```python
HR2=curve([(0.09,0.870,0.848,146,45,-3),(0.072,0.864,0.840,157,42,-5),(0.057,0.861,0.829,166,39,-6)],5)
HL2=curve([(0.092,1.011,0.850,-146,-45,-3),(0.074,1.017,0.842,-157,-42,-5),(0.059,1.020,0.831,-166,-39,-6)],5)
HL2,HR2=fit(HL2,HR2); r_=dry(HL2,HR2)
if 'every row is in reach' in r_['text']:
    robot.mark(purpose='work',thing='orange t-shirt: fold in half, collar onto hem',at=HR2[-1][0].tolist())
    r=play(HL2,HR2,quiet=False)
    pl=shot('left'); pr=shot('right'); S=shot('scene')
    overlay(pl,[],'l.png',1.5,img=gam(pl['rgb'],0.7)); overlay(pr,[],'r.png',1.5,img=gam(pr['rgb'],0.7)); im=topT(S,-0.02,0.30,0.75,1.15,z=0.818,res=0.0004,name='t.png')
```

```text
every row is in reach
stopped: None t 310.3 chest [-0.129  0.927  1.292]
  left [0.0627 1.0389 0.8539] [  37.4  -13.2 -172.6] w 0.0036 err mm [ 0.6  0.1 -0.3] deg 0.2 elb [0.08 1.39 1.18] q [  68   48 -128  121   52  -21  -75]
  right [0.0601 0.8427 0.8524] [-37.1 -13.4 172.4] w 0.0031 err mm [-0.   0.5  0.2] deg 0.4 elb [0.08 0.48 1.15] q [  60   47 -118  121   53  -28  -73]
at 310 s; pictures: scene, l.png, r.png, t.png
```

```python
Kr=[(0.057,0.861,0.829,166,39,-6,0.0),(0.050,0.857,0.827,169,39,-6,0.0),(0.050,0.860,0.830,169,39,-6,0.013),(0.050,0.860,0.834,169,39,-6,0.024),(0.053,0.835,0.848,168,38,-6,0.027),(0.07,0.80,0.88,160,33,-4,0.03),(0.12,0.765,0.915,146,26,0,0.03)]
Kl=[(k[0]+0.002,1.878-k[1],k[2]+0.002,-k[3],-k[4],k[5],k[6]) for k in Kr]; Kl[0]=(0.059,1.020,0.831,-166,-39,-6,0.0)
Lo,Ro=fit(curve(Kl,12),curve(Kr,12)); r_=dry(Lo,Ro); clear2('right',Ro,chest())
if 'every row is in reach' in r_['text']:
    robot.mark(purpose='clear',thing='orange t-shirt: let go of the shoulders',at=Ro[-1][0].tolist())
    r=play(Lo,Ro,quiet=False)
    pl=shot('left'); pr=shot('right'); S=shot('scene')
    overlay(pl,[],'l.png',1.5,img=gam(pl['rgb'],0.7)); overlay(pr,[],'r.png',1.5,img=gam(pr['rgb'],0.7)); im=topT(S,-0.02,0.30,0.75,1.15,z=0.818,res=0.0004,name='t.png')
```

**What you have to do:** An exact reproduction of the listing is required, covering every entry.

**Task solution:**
```python
HR2=curve([(0.09,0.870,0.848,146,45,-3),(0.072,0.864,0.840,157,42,-5),(0.057,0.861,0.829,166,39,-6)],5)
HL2=curve([(0.092,1.011,0.850,-146,-45,-3),(0.074,1.017,0.842,-157,-42,-5),(0.059,1.020,0.831,-166,-39,-6)],5)
HL2,HR2=fit(HL2,HR2); r_=dry(HL2,HR2)
if 'every row is in reach' in r_['text']:
    robot.mark(purpose='work',thing='orange t-shirt: fold in half, collar onto hem',at=HR2[-1][0].tolist())
    r=play(HL2,HR2,quiet=False)
    pl=shot('left'); pr=shot('right'); S=shot('scene')
    overlay(pl,[],'l.png',1.5,img=gam(pl['rgb'],0.7)); overlay(pr,[],'r.png',1.5,img=gam(pr['rgb'],0.7)); im=topT(S,-0.02,0.30,0.75,1.15,z=0.818,res=0.0004,name='t.png')
```

```text
every row is in reach
stopped: None t 310.3 chest [-0.129  0.927  1.292]
  left [0.0627 1.0389 0.8539] [  37.4  -13.2 -172.6] w 0.0036 err mm [ 0.6  0.1 -0.3] deg 0.2 elb [0.08 1.39 1.18] q [  68   48 -128  121   52  -21  -75]
  right [0.0601 0.8427 0.8524] [-37.1 -13.4 172.4] w 0.0031 err mm [-0.   0.5  0.2] deg 0.4 elb [0.08 0.48 1.15] q [  60   47 -118  121   53  -28  -73]
at 310 s; pictures: scene, l.png, r.png, t.png
```

```python
Kr=[(0.057,0.861,0.829,166,39,-6,0.0),(0.050,0.857,0.827,169,39,-6,0.0),(0.050,0.860,0.830,169,39,-6,0.013),(0.050,0.860,0.834,169,39,-6,0.024),(0.053,0.835,0.848,168,38,-6,0.027),(0.07,0.80,0.88,160,33,-4,0.03),(0.12,0.765,0.915,146,26,0,0.03)]
Kl=[(k[0]+0.002,1.878-k[1],k[2]+0.002,-k[3],-k[4],k[5],k[6]) for k in Kr]; Kl[0]=(0.059,1.020,0.831,-166,-39,-6,0.0)
Lo,Ro=fit(curve(Kl,12),curve(Kr,12)); r_=dry(Lo,Ro); clear2('right',Ro,chest())
if 'every row is in reach' in r_['text']:
    robot.mark(purpose='clear',thing='orange t-shirt: let go of the shoulders',at=Ro[-1][0].tolist())
    r=play(Lo,Ro,quiet=False)
    pl=shot('left'); pr=shot('right'); S=shot('scene')
    overlay(pl,[],'l.png',1.5,img=gam(pl['rgb'],0.7)); overlay(pr,[],'r.png',1.5,img=gam(pr['rgb'],0.7)); im=topT(S,-0.02,0.30,0.75,1.15,z=0.818,res=0.0004,name='t.png')
```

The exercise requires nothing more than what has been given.